I would've been either kindergarten or somewhere before I got yanked outta first grade—principal spanked me with a paddle. I told my mom about it and she went down there, completely lost her shit. I remember thinking how funny it was until she wouldn't stop and then it kinda got embarrassing.
They didn't hit me anymore.
Thank You sir... May I have another.
Come to think of it, I was "Hit" a lot as a child.
Hmmmm..?
Might be time for another Dr. Dee & Ays therapy session..?!?
Can we get a cup'0 Joe or what? How often you cruise the 40 through Knox?
You'll need to schedule your therapy session properly and a cup'o Joe (especially the pink kind) costs extra, right @krazzytrukker?
Times they be a changin'...
And Knoxville seems soooo faaaar awaaaayyyy...
My circle has become so small. (Operational zone)
I can stretch my arms out and nearly touch both sides. I hate going more than a couple Hundo Milos from homo.
Too much bad shit is happening, and much more on the way. I want to be able to make a suicide run for the Pookyville Cat Ranch when the communist fraudsters flip the switch.
Well since you out it that way. I have a clear moving picture now cap'n thank'ye.
Slow on the draw. I keep telling you crap is crappening and you keep crap challenging.
I spend enough time wasting time on things out of my control when I'm not thinking about it like oxygen.
You're not wasting time controlling the uncontrollable but not thinking about not controlling wasting time on crapulence?
I am a simple man...
I like pictures, moving or non moving.
They are usually worth a thousand words...
or more...
Speaking of Simple Man, we got pretty good seats to the Skynyrd concert next month.
I thought they did the farewell tour thing..?
I have seen them several times.
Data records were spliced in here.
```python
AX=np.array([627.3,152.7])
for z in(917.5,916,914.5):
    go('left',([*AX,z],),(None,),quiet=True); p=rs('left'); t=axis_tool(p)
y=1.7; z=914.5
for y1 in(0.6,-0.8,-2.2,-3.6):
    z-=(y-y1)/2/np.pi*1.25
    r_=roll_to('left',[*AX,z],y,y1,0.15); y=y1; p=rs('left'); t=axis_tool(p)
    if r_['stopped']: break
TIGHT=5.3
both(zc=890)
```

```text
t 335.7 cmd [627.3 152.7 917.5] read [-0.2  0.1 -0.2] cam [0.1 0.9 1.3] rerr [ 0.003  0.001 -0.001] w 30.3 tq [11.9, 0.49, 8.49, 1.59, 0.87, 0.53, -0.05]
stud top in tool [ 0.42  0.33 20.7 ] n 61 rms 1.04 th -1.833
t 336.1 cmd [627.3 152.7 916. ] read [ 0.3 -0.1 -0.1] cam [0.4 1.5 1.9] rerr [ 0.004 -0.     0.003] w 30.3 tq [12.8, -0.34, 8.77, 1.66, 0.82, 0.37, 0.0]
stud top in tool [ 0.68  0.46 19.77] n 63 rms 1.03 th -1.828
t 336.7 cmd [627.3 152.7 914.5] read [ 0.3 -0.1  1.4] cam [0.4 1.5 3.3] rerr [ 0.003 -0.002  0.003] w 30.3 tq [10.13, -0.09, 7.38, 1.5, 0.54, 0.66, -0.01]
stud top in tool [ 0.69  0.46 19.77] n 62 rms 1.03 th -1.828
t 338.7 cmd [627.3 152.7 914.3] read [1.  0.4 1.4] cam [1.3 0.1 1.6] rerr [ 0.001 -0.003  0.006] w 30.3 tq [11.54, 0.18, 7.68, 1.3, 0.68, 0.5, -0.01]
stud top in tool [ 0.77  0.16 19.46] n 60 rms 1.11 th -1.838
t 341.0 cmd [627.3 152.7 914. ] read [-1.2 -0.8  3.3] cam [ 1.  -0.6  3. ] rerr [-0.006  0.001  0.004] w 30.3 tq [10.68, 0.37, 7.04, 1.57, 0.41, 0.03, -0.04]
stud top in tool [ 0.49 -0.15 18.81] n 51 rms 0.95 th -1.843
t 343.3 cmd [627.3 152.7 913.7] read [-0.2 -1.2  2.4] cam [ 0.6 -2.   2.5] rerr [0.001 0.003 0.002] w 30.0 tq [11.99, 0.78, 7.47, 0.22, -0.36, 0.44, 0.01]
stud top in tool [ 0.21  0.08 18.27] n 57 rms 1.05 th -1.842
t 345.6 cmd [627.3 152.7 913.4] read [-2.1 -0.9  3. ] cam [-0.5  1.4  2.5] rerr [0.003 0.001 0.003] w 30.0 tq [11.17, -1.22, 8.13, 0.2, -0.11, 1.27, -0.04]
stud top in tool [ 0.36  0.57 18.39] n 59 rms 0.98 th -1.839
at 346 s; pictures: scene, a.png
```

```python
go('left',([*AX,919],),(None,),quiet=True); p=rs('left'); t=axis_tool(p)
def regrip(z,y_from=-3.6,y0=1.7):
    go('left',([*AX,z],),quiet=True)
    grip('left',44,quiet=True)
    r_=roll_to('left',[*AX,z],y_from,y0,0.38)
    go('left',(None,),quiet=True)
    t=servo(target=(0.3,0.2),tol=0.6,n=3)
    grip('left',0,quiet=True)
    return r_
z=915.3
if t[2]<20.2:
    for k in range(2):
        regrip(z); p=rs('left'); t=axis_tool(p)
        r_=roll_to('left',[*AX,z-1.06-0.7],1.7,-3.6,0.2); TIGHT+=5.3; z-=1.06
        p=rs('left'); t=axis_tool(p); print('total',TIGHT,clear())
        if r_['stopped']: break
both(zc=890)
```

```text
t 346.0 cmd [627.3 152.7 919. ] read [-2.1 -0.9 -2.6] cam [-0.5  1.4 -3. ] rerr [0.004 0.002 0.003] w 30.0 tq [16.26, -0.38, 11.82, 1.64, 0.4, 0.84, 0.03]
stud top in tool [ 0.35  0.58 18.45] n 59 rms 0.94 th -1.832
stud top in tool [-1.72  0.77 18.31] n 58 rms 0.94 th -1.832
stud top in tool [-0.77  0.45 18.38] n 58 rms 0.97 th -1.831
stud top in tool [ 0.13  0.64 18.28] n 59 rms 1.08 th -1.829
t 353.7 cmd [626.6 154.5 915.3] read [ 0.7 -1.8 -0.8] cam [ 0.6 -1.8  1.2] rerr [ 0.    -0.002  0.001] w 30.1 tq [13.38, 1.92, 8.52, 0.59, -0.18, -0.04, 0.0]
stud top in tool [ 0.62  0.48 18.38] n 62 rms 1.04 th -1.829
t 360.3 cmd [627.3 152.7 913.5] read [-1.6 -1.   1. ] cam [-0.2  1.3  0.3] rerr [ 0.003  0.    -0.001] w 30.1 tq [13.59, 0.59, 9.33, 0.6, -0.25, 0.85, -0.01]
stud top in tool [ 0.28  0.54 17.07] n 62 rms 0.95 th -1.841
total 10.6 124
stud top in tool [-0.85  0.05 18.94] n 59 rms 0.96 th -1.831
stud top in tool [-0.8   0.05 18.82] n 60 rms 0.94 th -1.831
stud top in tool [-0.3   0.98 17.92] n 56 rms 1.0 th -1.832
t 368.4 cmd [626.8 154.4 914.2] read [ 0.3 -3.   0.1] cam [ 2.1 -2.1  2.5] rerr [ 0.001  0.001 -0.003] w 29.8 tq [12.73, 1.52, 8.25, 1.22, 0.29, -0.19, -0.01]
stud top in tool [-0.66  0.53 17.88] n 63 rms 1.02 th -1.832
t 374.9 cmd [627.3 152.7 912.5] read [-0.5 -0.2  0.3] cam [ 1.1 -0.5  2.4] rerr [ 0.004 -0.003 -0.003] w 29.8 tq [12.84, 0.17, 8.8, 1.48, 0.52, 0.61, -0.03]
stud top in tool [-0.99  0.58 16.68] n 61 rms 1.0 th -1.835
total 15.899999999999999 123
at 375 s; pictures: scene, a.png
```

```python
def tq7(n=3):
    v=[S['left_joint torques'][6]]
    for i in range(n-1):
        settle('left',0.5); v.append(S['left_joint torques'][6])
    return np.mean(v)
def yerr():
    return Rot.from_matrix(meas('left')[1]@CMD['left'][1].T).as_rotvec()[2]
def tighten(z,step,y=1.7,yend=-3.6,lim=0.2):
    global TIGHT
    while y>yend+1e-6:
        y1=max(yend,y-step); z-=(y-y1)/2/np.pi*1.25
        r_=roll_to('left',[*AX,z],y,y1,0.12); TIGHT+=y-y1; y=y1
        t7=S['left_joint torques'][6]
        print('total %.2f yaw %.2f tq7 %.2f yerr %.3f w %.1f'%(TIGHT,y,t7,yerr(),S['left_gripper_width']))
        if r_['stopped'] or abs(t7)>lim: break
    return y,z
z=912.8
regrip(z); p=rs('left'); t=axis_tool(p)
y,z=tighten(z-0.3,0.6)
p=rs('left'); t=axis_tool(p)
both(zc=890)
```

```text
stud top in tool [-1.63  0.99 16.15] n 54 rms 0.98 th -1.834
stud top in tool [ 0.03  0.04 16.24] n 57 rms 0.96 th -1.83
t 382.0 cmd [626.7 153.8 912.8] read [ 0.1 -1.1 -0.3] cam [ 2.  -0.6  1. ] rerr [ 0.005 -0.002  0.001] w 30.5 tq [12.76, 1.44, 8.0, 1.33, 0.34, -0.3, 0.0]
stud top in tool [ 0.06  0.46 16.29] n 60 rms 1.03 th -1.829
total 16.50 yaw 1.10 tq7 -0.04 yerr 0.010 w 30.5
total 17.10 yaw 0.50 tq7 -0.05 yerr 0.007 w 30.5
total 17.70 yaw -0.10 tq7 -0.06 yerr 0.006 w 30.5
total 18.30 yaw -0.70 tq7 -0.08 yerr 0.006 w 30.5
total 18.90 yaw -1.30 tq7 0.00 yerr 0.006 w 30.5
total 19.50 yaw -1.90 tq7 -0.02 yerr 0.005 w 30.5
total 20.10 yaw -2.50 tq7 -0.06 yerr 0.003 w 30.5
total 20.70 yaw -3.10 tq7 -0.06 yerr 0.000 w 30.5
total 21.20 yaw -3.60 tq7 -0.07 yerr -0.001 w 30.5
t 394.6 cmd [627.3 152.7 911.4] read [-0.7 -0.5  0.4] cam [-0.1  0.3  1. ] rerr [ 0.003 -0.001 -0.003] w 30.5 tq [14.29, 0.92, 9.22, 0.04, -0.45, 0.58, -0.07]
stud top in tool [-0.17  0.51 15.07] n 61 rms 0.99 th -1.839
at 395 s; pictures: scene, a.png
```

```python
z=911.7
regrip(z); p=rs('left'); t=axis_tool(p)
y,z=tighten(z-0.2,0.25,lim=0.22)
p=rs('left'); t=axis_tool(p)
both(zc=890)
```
Always a good show.
You're so far away from your homo in Knoxville. I think you need to charge @dandays triple mileage plus a risk factor surcharge to cover that therapy session.
My Boy Dee has
walkedmountain biked thru Hell and has the scars to prove it.I respect that as I have my own hell ride history.
We both are all MAN, and secure enough about it, that we can joke around about ourselves and the others who are gender confused.
It is all in fun. Hey... We may someday break bread and have some laughs in person somewhere on this planet. Maybe even with you 9!!
I've seen. Those x-rays are burned on my brain. I'm surprised he's able to walk at all, quite frankly.
I'm not going to test the all man theory. I can see the proof in the pudding.
Stop teasing me with bread. I'm allergic to it, crave it and can just taste those buns. I'd have to serve up my fermented wheat free buckwheat bread for breaking bread. No, it does not taste like hummus at all.
LoL... Hummus.
Silly name, horrible taste.
Oh yes, that knee of @dandays is fu&##d...
You notice I stayed away from the tasty buns comment..?
That was a game winner you served up to me there. Too easy... Had to pass.
If'n when I do. You will know about it...
Live at 5 on the Hive...
I need to know too. I definitely need to know.
Definitely time for another Dr. Dee & Ays therapy session. Right @dandays?
What the hell is he doing with that pencil?
Taking notes. Take Note.
Good one.
Score number two.
Happy Thursday to me!
You got paddled? Wood is more hurty, from my experience. Your mom really loved you, so obvious. Of course they wouldn't hit you after that. I can imagine the whole scene.
ROFLLLLLLLLLLlll when moms go from heroes to.. ok please stop.